风在耳边刮过,似乎还听见小男孩说:“姐姐,不要跑步!”气喘吁吁地回了教室,对着一堵墙发呆。我这是干嘛!竟然被一个小家伙吓跑,太没骨气了,但现在回想起来,他还挺可爱的,鼓鼓的腮帮子,撅起的小嘴,也难怪。
那扑朔迷离的文明应该就是小男孩理直气壮的话语和童真未免的心吧。
文明?原来如此!
性格不算内向的我平日爱讲话。每回换同桌,无论男女,半天不到就混得像认识了十多年的老友,唯独他是个例外……
只恍惚记得那段时间老班总爱找我谈话,常常半堂自习就在走廊上吹凉风度过,让我叫苦不迭。我天天嘴里念叨着老班的“坏”.而我同桌也时不时地去老班办公室喝茶谈心。没过几天,老班就给我调同桌了。新任同桌是班上出了名的“闷葫芦”,我满心以为我会打破传言,可还是……成为城下败将。
我试图和他说话。无论我说什么,换来的只有“嗯”,连“哦”都没有。上课时的同桌讨论或练习,其他人都聊得不亦乐乎,唯独我们是一片寂静。每次我鼓足勇气想打破寂静,一转头,看到他鼻梁托着快掉的眼镜,刘海肆意地翘着,瘦得惊人、白得惊人的脸上间或一轮的眼珠紧盯课本的模样时,总觉得寒气流淌,遂放弃此想。
我只能加深对老班的抱怨:为何如此待我?可似乎,老天还嫌我不够悲愤……
我们以四人小组的形式每周轮换位置。这周,我和他坐到了后门边。这倒好,一下课,他的狐朋狗友便会从教室的四面八方奔窜到我们座位旁异常兴奋地讨论着一些不知道是什么玩意儿的玩意儿。我只能可怜地四处游荡。

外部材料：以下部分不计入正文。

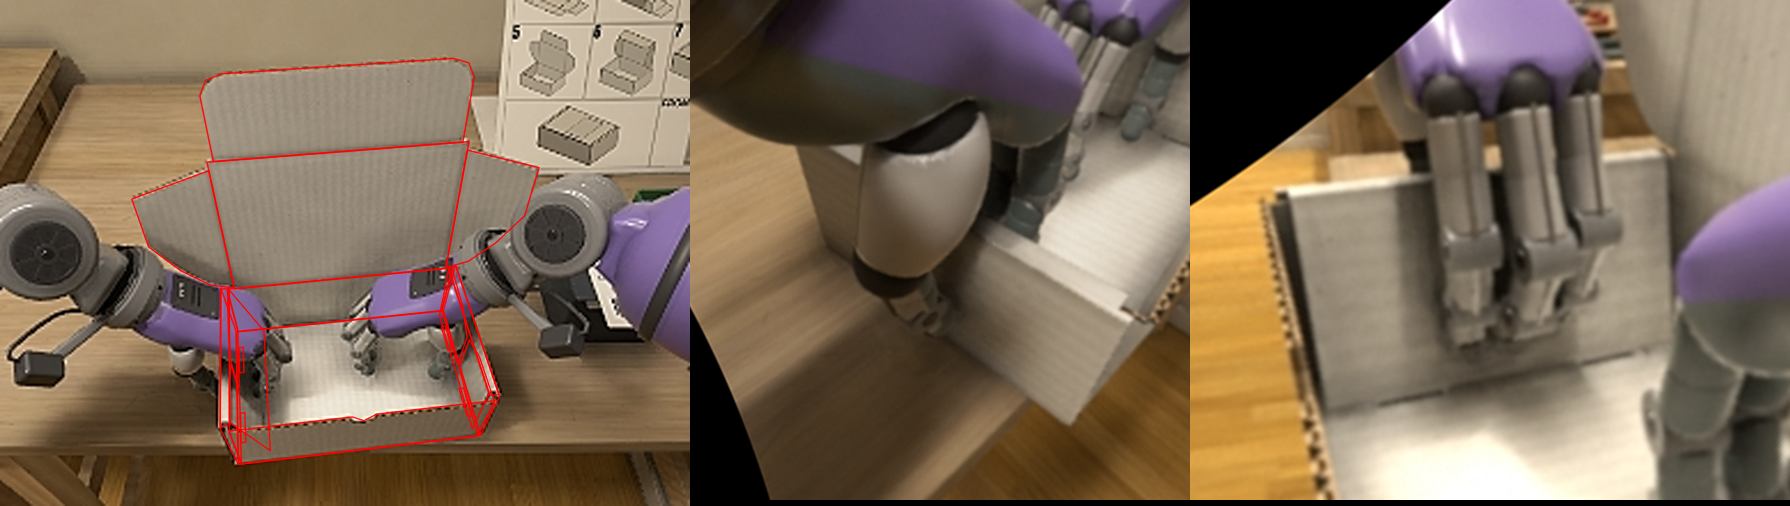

他们的阵容是如此浩大,以至于全班大半男生下课后都围聚到小小的角落。原来就没有阳光的角落,更加黑暗。上课铃打响,一群人四处逃窜回自己的位置。我在人缝中艰难地找到自己快不认识的座位,惊讶地发现他一秒内收起了所有能证明他曾笑过说过的表情。
好友对此表示沉痛的慰问。
老班又开始频繁找我谈话,每次都很短,都是些关于我同桌的询问。我渐渐发现由于无人说话,上课我听得无比认真,笔记做得十分详细。由于下课无座可回,我经常沐浴阳光,呼吸新鲜空气。由于老班频繁请我喝茶,我举止异常谨慎。由于他和我无话可说,我已有的友谊更加牢固。由于做作业无人插科打诨,我做作业的速度已达到较高境界……
当然,这一切的一切都是我又换同桌后才发现。
或许,更准确地说是拿到期末报告单时才彻悟到的。看到报告单上以前从未出现过的高数字,我只剩下感慨:
原来如此!
原来老班是故意调他做我同桌,故意让我无人讲话,故意三天两天找我谈话,故意……
太多太多的故意,我心至今惟有感动与感激。